Ao contrário de Schubert, que terá composto as suas três sonatas derradeiras num árduo mês de trabalho, Beethoven demorou três anos a escrever as suas três últimas Sonatas para piano (1820 a 1822). Muitos dos estudos feitos para a primeira viriam a ser utilizados nas duas restantes, e a condensação de ideias que iremos escutar na Sonata op. 110 foi o resultado de um intenso trabalho intelectual.

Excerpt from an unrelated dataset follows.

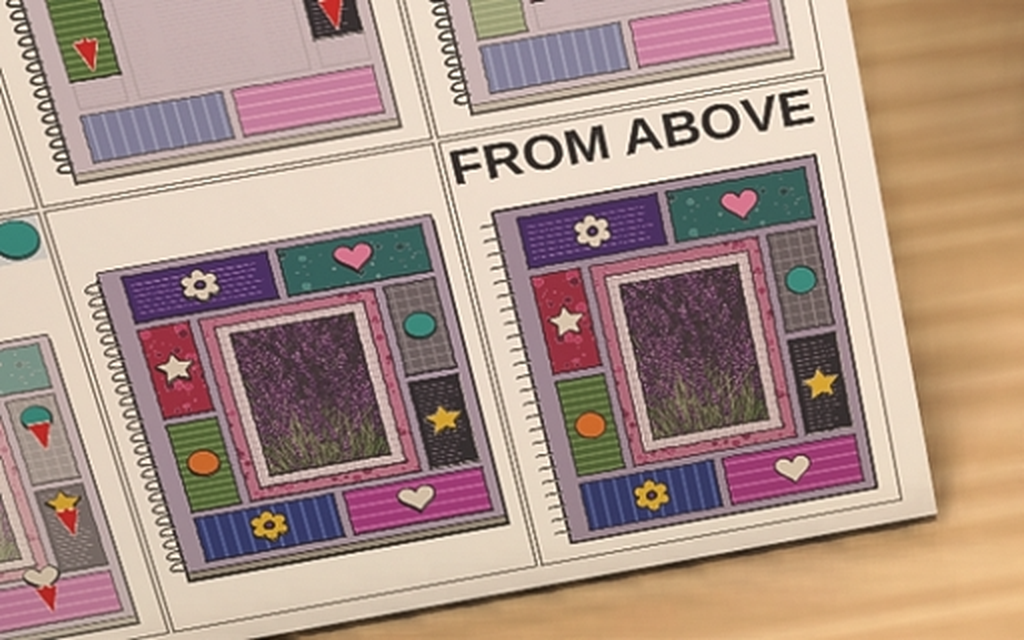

Sonata para piano n.º 31 em Lá bemol maior, op. 110
A característica que mais distingue os dois compositores nestes exemplos é mesmo o poder de síntese de Beethoven. No primeiro andamento da Sonata op. 110, após uns breves acordes pontuados ao estilo de um coral (apenas quatro compassos), Beethoven apresenta um tema ao estilo de cantilena com um característico acompanhamento em ritmo ternário na mão esquerda (sete compassos), o qual transita do seu carácter melódico para uma rápida figuração ao estilo de cadência. Esta é igualmente encadeada num jogo melódico entre as duas mãos que lembra uma caixinha de música e prova a evolução do gesto pianístico na obra de Beethoven. Ao longo do desenvolvimento são estes os três motivos que partilham todo o protagonismo.
O ímpeto característico de Beethoven, marcado por súbitas diferenças de dinâmica e fortes acentuações em determinadas notas, comanda o rápido segundo andamento, um Allegro molto de divisão binária.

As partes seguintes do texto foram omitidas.